In the last few days, I've read two interesting articles about news and its audience. In very different ways, the articles look at how traditional media favor the predictable stories. Today, as I watched the Scoble/Facebook/Plaxo mini-maelstrom spin up before turning into an interesting discussion of privacy / data portability / contracts (pick a theme, any theme), I thought about what becomes the lead story online. Celebrity scandal, it seems, sells online, too.
No one ever went broke underestimating the intelligence of the American public.
- Henry Mencken
John Hockenberry confirms low opinions of network television news in the January/February issue of Technology Review. Among the many indictments, he describes the network's fixation on a chosen narrative and stories that provoke an emotional response. If it bleeds, it leads, unless it contradicts the approved story line. It's interesting to consider the same mindset planning local TV stations' murder-and-mayhem hour (aka the 11 o'clock news).
They misunderestimated me.
- George W. Bush
Moving from screen to print, Michael Hirschorn dissected front page story selection in the December issue of The Atlantic. Comparing most-emailed lists from major newspapers to their front pages, he discovered that readers' interests are not framed by the media-driven narrative:
The most-e-mailed lists… were a rich stew of global affairs, provocative insight, hot-button issues, pop culture, compelling narrative, and enlightened localism. In short, they were interesting.

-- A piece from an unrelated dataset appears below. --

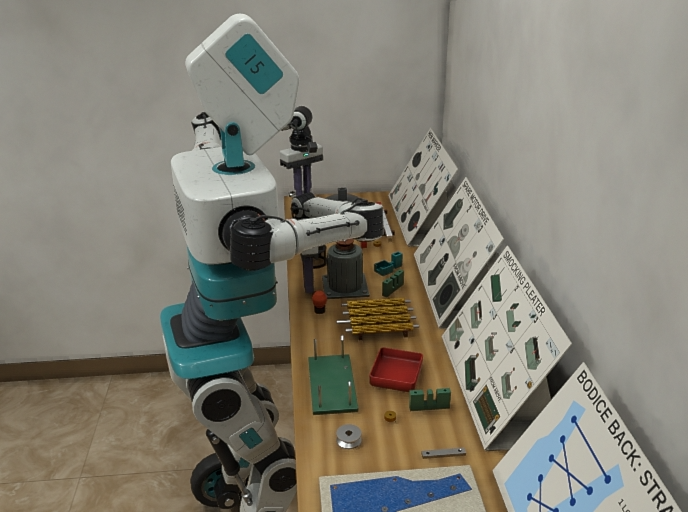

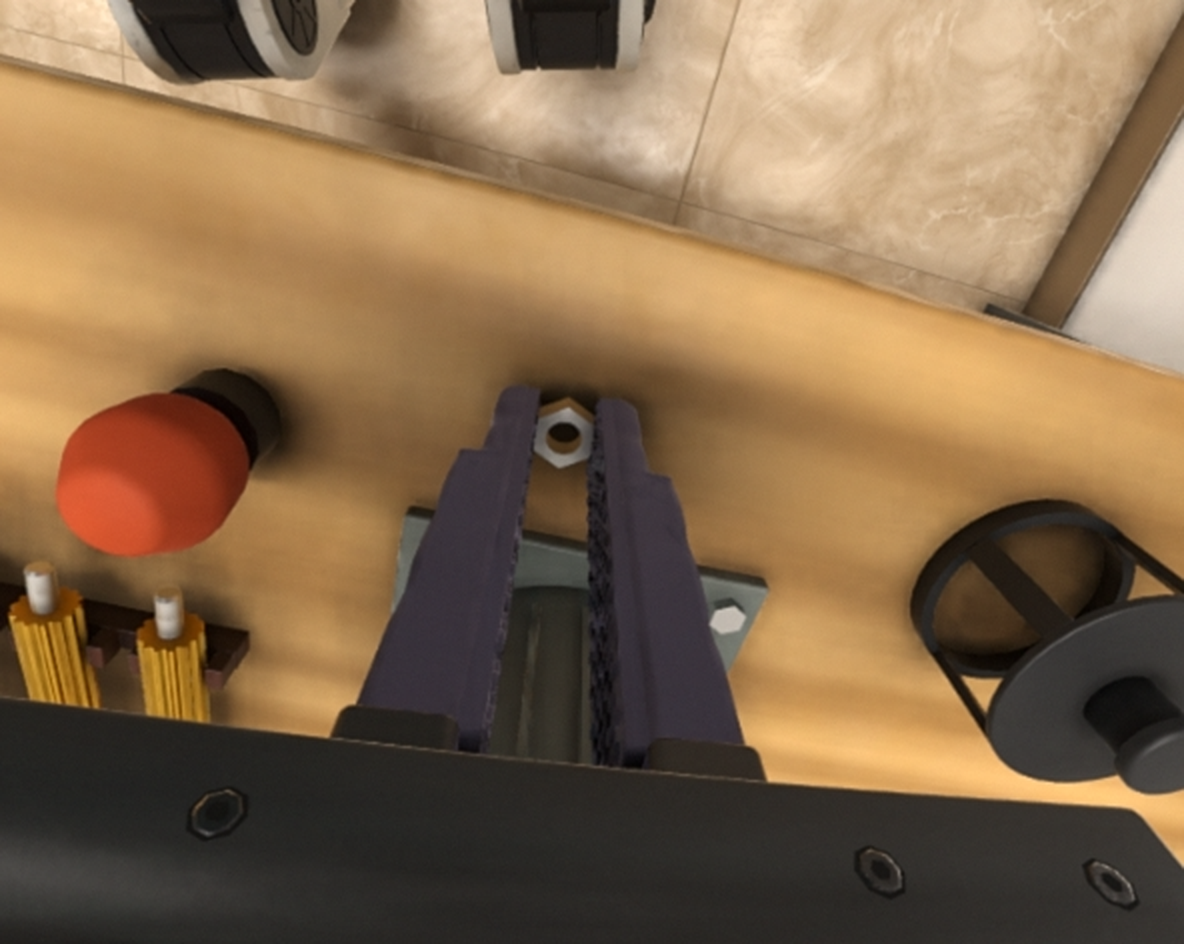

So, basically, quality writing captures people's interest. Shocking. Hirschorn sees newspaper readers choosing interesting stories over important stories, but in combination with Hockenberry's stories, I wonder if that's a reaction to the drumbeat of the narrative.

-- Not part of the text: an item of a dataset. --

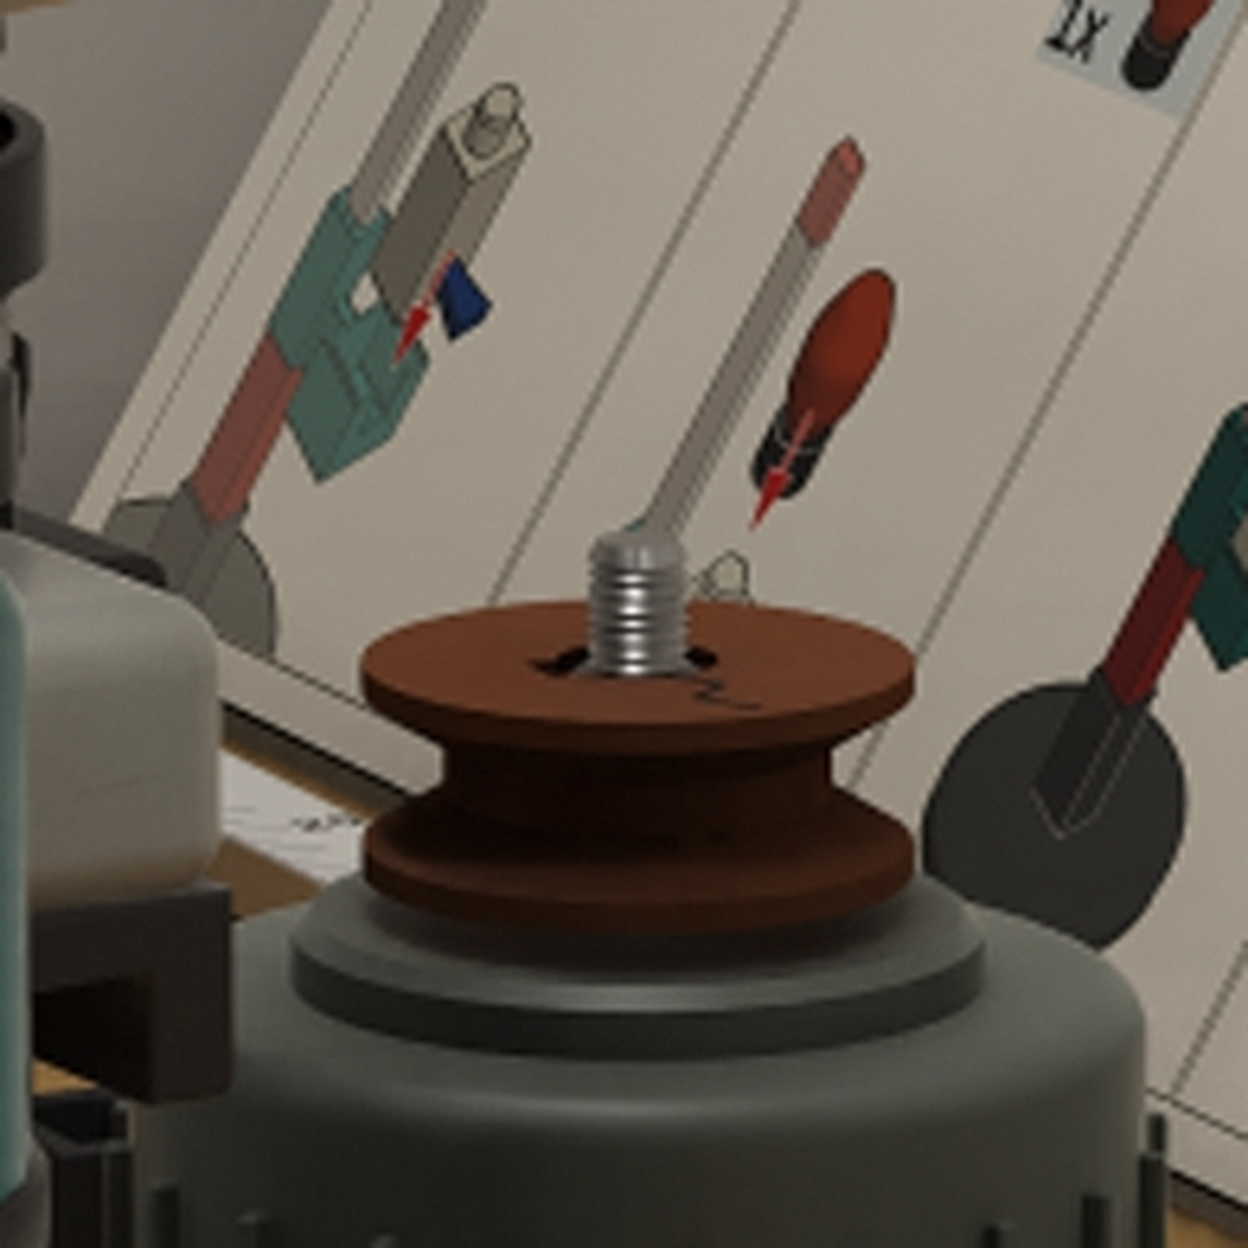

The notion of a user-selected front page is an interesting thought, but we know from Digg and Techmeme that the democratized approach has its own issues. Imagine the fun if "optimizers" found a way to game the front page of the New York Times...

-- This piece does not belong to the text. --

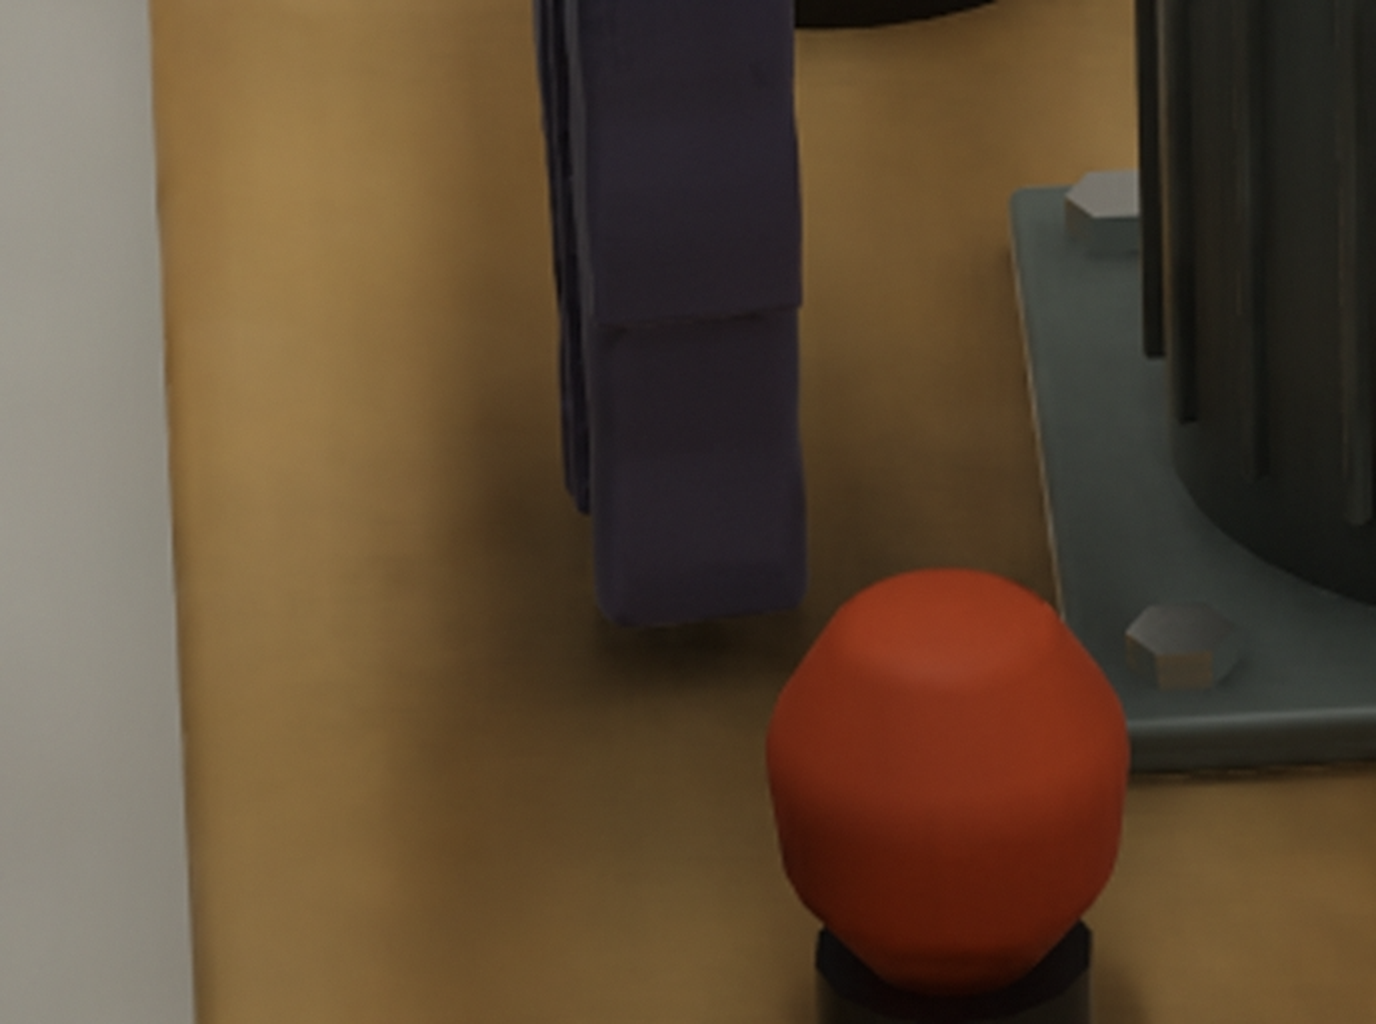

No, I'd rather see editors and producers get serious with the journalism stuff. Compete with YouTube on the celebrity noise if you must, but remember the audience that is attracted to quality content and that will share what it finds interesting.
Social media headlines
So, anyway, I'm indulging my Twitter habit today, and suddenly everyone in the bubble is talking about Scoble and his little tiff with Facebook. Eventually, everyone blogged their opinions, and it took over Techmeme. The Wall Street Journal has $100 oil; we get a screen-scraping scandal.
Once the story hit the blogs, it got picked up by the memetrackers, but if you really wanted to keep up, you had to follow Twitter—a huge time sink, and impossible to read it all. What if someone were to build a memetracker that summarized Twitter discussions in near-real time? Not just stats, popularity or visualization, but an actual summary? Then everyone could be in on the 30-second news cycle that is the social media echosphere.
Yeah, I know, it has all sorts of challenges. If it were easy, I'd do it myself.
Update: Enter Tweetmeme. Will this do the trick?